Bitcoin’s Recent Price Pullback: On-Chain Data Hints at a Healthy Market
While Bitcoin’s (BTC) price has recently dipped below the $95,000 mark, triggering some concerns, a closer look at on-chain data reveals a potentially healthy market with solid long-term support. Despite the recent drop, Bitcoin’s fundamentals remain strong, painting a bullish picture for the future.
Year-Over-Year Returns Signal Strong Long-Term Support
Bitcoin’s weekly close near $94,000 in April 2024 delivered an impressive 53.61% year-over-year total return. This strong performance, coupled with on-chain metrics like the realized price, suggests a shift from the speculative frenzy of early 2024 to a more mature bull trend based on long-term fundamentals.

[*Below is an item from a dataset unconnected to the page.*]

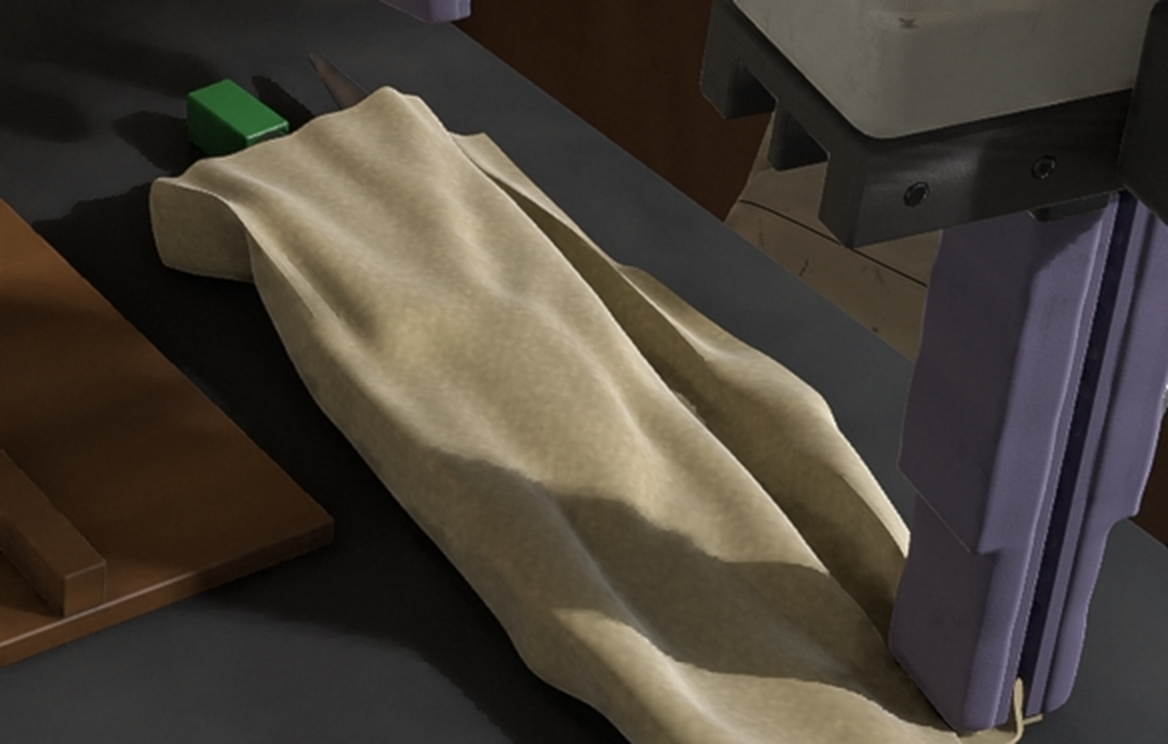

The realized price, which measures the average price at which Bitcoin was last moved, has surged 61.82% year-over-year, outperforming the market value to realized value (MVRV) metric. This signifies that long-term holders are increasing the base price faster than speculative price increases, a positive signal for the long-term health of the market.
The negative MVRV further suggests that Bitcoin is trading below its fundamental value compared to a year ago, a pattern historically followed by significant rallies. This compression of value creates room for future upside, with analysts eyeing new highs above $110,000 if demand accelerates.

Analysts Predict Potential Upside and Price Target
Based on current trends and historical data, Standard Chartered’s head of digital assets research, Geoffrey Kendrick, predicts that Bitcoin will reach a new all-time high of $120,000 by Q2 2025. This prediction is driven by strategic reallocation from US assets, particularly due to the high US Treasury term premium, which has been correlated with Bitcoin’s price.
Kendrick’s observation highlights the potential for global investors seeking alternatives to traditional US assets, potentially driving increased demand for Bitcoin. This trend, coupled with the positive on-chain signals, suggests a strong foundation for future growth.
Funding Rates Hint at a Potential Long Squeeze
Bitcoin’s funding rate has recently turned positive, indicating a dominance of long positions as traders bet on price rises above $90,000. A long squeeze is a market event where a sudden price drop forces over-leveraged long traders to sell, amplifying the decline through mass liquidations.
While a brief dip below $91,000 in late April sparked concerns about a potential long squeeze, the positive funding rate suggests a shift in market dynamics. With traders maintaining long positions, there is potential for a long squeeze, driving prices toward the $97,000 level.

Caution and Disclaimer
It’s important to remember that the crypto market is inherently volatile, and price predictions are not guaranteed. Investors should conduct thorough research and exercise caution before making any investment decisions. This article does not constitute investment advice.